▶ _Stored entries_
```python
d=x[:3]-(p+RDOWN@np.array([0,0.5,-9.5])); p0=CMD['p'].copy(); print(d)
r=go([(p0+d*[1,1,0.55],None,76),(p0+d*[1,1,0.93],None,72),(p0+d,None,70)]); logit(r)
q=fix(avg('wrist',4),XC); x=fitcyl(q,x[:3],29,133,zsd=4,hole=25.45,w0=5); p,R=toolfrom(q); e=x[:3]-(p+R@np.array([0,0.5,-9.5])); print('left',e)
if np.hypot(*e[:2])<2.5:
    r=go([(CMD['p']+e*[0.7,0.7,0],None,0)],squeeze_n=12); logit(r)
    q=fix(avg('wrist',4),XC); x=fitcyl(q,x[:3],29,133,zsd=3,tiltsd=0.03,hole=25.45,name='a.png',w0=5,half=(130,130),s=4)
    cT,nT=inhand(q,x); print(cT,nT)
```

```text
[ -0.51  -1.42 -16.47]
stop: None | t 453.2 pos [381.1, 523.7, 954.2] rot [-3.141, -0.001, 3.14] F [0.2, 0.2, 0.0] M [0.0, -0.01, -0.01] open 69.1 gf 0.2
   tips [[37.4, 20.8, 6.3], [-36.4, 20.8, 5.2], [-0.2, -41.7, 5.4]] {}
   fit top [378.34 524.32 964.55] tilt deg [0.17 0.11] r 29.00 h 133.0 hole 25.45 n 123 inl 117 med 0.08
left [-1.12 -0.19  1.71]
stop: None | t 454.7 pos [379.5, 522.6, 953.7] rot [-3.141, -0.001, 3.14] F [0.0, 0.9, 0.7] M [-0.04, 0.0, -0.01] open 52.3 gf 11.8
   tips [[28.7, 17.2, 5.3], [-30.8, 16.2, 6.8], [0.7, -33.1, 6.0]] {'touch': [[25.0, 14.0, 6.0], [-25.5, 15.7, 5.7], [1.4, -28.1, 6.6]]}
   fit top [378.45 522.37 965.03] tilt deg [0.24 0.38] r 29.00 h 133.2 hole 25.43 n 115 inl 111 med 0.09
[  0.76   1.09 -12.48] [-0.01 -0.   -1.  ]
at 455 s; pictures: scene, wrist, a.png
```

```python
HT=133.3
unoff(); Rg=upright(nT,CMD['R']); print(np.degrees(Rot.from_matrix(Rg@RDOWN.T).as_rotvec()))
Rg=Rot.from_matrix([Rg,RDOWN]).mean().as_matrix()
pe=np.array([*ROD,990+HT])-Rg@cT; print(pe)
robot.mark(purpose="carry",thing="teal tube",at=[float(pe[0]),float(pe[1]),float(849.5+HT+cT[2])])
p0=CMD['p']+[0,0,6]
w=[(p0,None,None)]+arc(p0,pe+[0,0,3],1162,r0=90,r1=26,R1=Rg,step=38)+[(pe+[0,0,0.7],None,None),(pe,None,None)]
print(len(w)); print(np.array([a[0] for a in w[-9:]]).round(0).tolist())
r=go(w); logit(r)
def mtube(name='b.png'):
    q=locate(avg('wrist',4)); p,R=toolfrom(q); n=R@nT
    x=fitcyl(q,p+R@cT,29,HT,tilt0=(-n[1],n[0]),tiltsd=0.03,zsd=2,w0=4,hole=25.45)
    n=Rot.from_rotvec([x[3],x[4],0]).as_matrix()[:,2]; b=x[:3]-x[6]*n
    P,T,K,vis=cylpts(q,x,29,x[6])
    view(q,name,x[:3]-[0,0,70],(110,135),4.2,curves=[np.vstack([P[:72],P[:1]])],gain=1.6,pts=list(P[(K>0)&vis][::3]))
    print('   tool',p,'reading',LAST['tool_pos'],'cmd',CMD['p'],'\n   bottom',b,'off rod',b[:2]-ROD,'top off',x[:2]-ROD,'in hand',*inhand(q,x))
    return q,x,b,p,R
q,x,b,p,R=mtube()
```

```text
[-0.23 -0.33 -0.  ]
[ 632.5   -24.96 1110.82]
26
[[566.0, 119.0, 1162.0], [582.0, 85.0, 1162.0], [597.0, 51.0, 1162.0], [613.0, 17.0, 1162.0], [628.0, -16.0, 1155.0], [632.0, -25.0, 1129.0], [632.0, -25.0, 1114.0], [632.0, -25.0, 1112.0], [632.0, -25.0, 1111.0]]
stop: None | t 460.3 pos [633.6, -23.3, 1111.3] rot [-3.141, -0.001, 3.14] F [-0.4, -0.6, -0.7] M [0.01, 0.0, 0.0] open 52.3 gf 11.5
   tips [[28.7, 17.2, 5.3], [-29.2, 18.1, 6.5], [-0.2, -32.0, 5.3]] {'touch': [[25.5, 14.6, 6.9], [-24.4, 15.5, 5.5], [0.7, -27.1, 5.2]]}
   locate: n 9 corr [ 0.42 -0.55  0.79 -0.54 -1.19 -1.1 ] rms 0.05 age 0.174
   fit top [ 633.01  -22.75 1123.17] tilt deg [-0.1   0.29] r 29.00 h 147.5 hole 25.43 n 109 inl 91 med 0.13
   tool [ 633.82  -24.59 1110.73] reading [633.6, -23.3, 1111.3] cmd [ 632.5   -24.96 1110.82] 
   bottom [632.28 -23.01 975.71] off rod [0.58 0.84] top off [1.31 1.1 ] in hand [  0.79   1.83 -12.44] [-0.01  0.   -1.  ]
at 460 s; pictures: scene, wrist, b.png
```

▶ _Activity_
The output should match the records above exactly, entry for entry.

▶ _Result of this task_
```python
d=x[:3]-(p+RDOWN@np.array([0,0.5,-9.5])); p0=CMD['p'].copy(); print(d)
r=go([(p0+d*[1,1,0.55],None,76),(p0+d*[1,1,0.93],None,72),(p0+d,None,70)]); logit(r)
q=fix(avg('wrist',4),XC); x=fitcyl(q,x[:3],29,133,zsd=4,hole=25.45,w0=5); p,R=toolfrom(q); e=x[:3]-(p+R@np.array([0,0.5,-9.5])); print('left',e)
if np.hypot(*e[:2])<2.5:
    r=go([(CMD['p']+e*[0.7,0.7,0],None,0)],squeeze_n=12); logit(r)
    q=fix(avg('wrist',4),XC); x=fitcyl(q,x[:3],29,133,zsd=3,tiltsd=0.03,hole=25.45,name='a.png',w0=5,half=(130,130),s=4)
    cT,nT=inhand(q,x); print(cT,nT)
```

```text
[ -0.51  -1.42 -16.47]
stop: None | t 453.2 pos [381.1, 523.7, 954.2] rot [-3.141, -0.001, 3.14] F [0.2, 0.2, 0.0] M [0.0, -0.01, -0.01] open 69.1 gf 0.2
   tips [[37.4, 20.8, 6.3], [-36.4, 20.8, 5.2], [-0.2, -41.7, 5.4]] {}
   fit top [378.34 524.32 964.55] tilt deg [0.17 0.11] r 29.00 h 133.0 hole 25.45 n 123 inl 117 med 0.08
left [-1.12 -0.19  1.71]
stop: None | t 454.7 pos [379.5, 522.6, 953.7] rot [-3.141, -0.001, 3.14] F [0.0, 0.9, 0.7] M [-0.04, 0.0, -0.01] open 52.3 gf 11.8
   tips [[28.7, 17.2, 5.3], [-30.8, 16.2, 6.8], [0.7, -33.1, 6.0]] {'touch': [[25.0, 14.0, 6.0], [-25.5, 15.7, 5.7], [1.4, -28.1, 6.6]]}
   fit top [378.45 522.37 965.03] tilt deg [0.24 0.38] r 29.00 h 133.2 hole 25.43 n 115 inl 111 med 0.09
[  0.76   1.09 -12.48] [-0.01 -0.   -1.  ]
at 455 s; pictures: scene, wrist, a.png
```

```python
HT=133.3
unoff(); Rg=upright(nT,CMD['R']); print(np.degrees(Rot.from_matrix(Rg@RDOWN.T).as_rotvec()))
Rg=Rot.from_matrix([Rg,RDOWN]).mean().as_matrix()
pe=np.array([*ROD,990+HT])-Rg@cT; print(pe)
robot.mark(purpose="carry",thing="teal tube",at=[float(pe[0]),float(pe[1]),float(849.5+HT+cT[2])])
p0=CMD['p']+[0,0,6]
w=[(p0,None,None)]+arc(p0,pe+[0,0,3],1162,r0=90,r1=26,R1=Rg,step=38)+[(pe+[0,0,0.7],None,None),(pe,None,None)]
print(len(w)); print(np.array([a[0] for a in w[-9:]]).round(0).tolist())
r=go(w); logit(r)
def mtube(name='b.png'):
    q=locate(avg('wrist',4)); p,R=toolfrom(q); n=R@nT
    x=fitcyl(q,p+R@cT,29,HT,tilt0=(-n[1],n[0]),tiltsd=0.03,zsd=2,w0=4,hole=25.45)
    n=Rot.from_rotvec([x[3],x[4],0]).as_matrix()[:,2]; b=x[:3]-x[6]*n
    P,T,K,vis=cylpts(q,x,29,x[6])
    view(q,name,x[:3]-[0,0,70],(110,135),4.2,curves=[np.vstack([P[:72],P[:1]])],gain=1.6,pts=list(P[(K>0)&vis][::3]))
    print('   tool',p,'reading',LAST['tool_pos'],'cmd',CMD['p'],'\n   bottom',b,'off rod',b[:2]-ROD,'top off',x[:2]-ROD,'in hand',*inhand(q,x))
    return q,x,b,p,R
q,x,b,p,R=mtube()
```

```text
[-0.23 -0.33 -0.  ]
[ 632.5   -24.96 1110.82]
26
[[566.0, 119.0, 1162.0], [582.0, 85.0, 1162.0], [597.0, 51.0, 1162.0], [613.0, 17.0, 1162.0], [628.0, -16.0, 1155.0], [632.0, -25.0, 1129.0], [632.0, -25.0, 1114.0], [632.0, -25.0, 1112.0], [632.0, -25.0, 1111.0]]
stop: None | t 460.3 pos [633.6, -23.3, 1111.3] rot [-3.141, -0.001, 3.14] F [-0.4, -0.6, -0.7] M [0.01, 0.0, 0.0] open 52.3 gf 11.5
   tips [[28.7, 17.2, 5.3], [-29.2, 18.1, 6.5], [-0.2, -32.0, 5.3]] {'touch': [[25.5, 14.6, 6.9], [-24.4, 15.5, 5.5], [0.7, -27.1, 5.2]]}
   locate: n 9 corr [ 0.42 -0.55  0.79 -0.54 -1.19 -1.1 ] rms 0.05 age 0.174
   fit top [ 633.01  -22.75 1123.17] tilt deg [-0.1   0.29] r 29.00 h 147.5 hole 25.43 n 109 inl 91 med 0.13
   tool [ 633.82  -24.59 1110.73] reading [633.6, -23.3, 1111.3] cmd [ 632.5   -24.96 1110.82] 
   bottom [632.28 -23.01 975.71] off rod [0.58 0.84] top off [1.31 1.1 ] in hand [  0.79   1.83 -12.44] [-0.01  0.   -1.  ]
at 460 s; pictures: scene, wrist, b.png
```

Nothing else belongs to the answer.